Despite the inferno below them and the gases that seep into their basements, some Centralians do not want to leave their homes and remain convinced that it's all a plot by coal companies to drive them off valuable land since the borough owns mineral rights to the coal below. (Other rumored villains have variously included anonymous Arabs and large energy cartels.) Helen Womer, 52, lives in the "hot" section of town but doesn't believe that she is in danger, and she refuses to install a gas-detection machine in her house. "We're not afraid of the gases, and we're not going to become slaves to a machine," she says. "We burn coal for heat and always have. If we had one of those machines, it would be going off all the time." She and her husband, Carl, informed federal officials that they are not about to leave. "I'm not going to let the coal barons win," she vows.

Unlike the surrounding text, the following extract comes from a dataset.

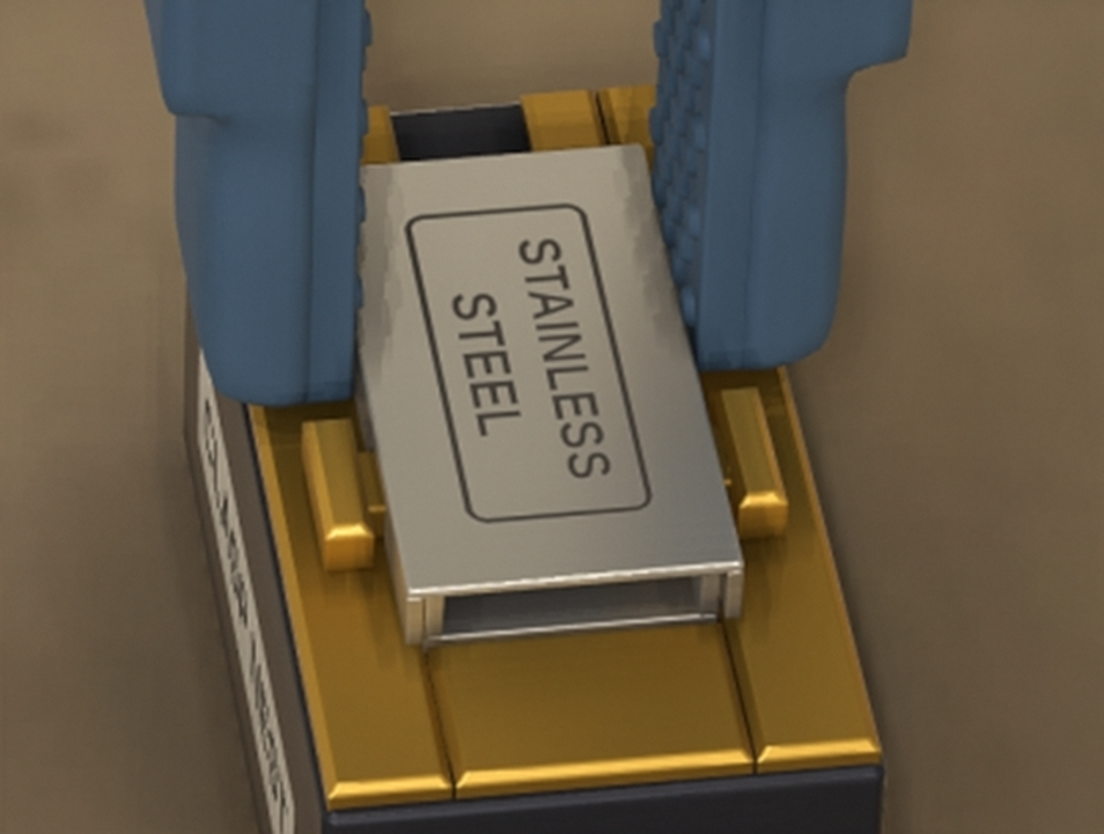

Catharene Jurgill, 19, however, is less concerned about mineral rights and coal conspiracies than she is about the fate of her unborn baby. Expecting her second child next month, she learned from a county health official at a recent town meeting that living in her Centralia neighborhood could be dangerous to pregnant women and their babies in the first trimester. "Nobody knows what the gases do to an unborn child," she says. "I guess I'm the test. I feel like a guinea pig."

Meanwhile, the fire burns on—despite a local gag that three dozen spirited Centralians once tried to extinguish the blaze by mass micturition into a mine shaft. Rats are beginning to appear in town, driven from their lairs by the heat. Some officials have become worried that the fire is now threatening a six-inch natural gas main that runs under Route 61. A yellow school bus stands ready on a field in the event that an unexpected evacuation of the town is required. "We're sitting on a time bomb," says Ed Polites, 45, outgoing president of the Centralia borough council. "What we're afraid of is that it will take someone's death from the fire before we'll get help."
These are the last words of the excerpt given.